This is a special case of stochastic Fubini's theorem for deterministic integrands:
Let $f : [0,t] \times [0,t] \to\mathbb{R}$ be measurable. Assume that $$ \int_0^t \left( \int_0^t |f(r,s)|^2 dr \right)^{1/2} ds <\infty.$$ Then the integrals $I_1= \int_0^t \left( \int_0^t f(r,s)ds \right) dW_r $ and $I_2 = \int_0^t \left( \int_0^t f(r,s)dW_r\right) ds$ are well-defined and $I_1=I_2$ holds almost surely.
(end of the theorem)
Reference: a special case of Theorem 4.18 in "G. Da Prato and J. Zabczyk. Stochastic equations in infinite dimensions, volume 44 of Encyclopedia of Mathematics and its Applications. Cambridge University Press, Cambridge, 1992".

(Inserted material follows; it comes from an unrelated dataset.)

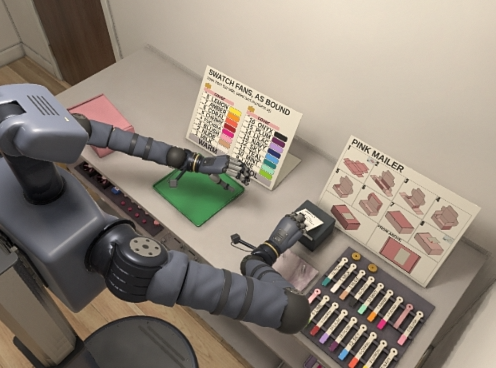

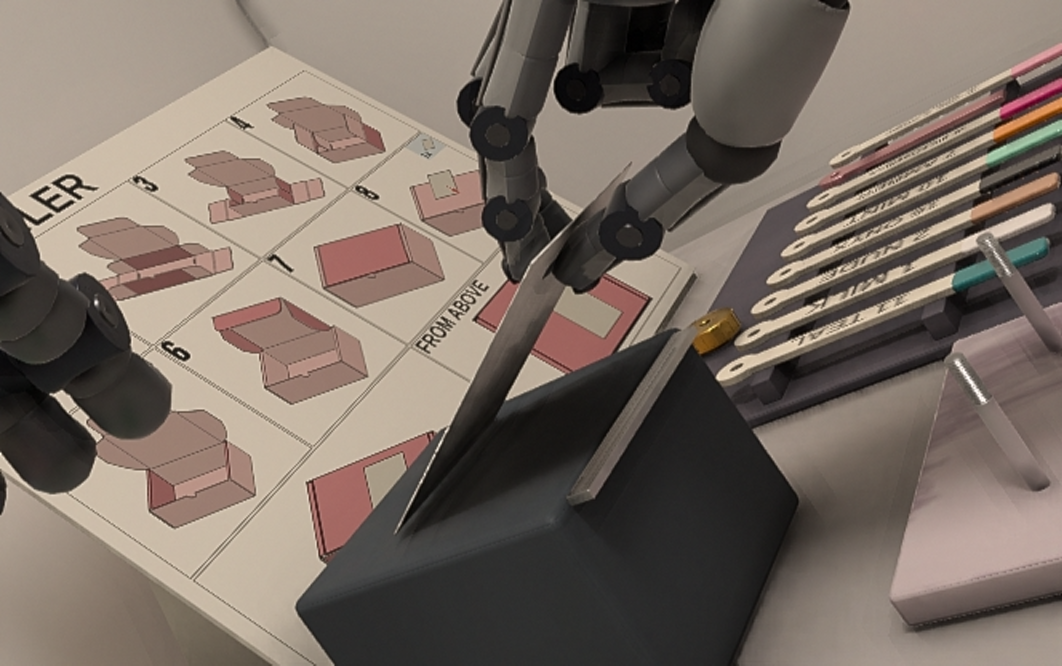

Let's now set the question of integral interchanging aside and focus on whether the integrals are well-defined. I've noticed that the integrability condition ensures that $I_2$ is well-defined and $I_2 \in L^2(\Omega)$. However, I don't see why the integral $I_1$ should be well-defined. I should furthermore require that $$ \int_0^t \left( \int_0^t f(r,s)ds \right)^2 dr <\infty.$$
Is this condition automatically satisfied by the condition from the theorem? How can I see that $I_1$ exists? Is there something else a fail to notice?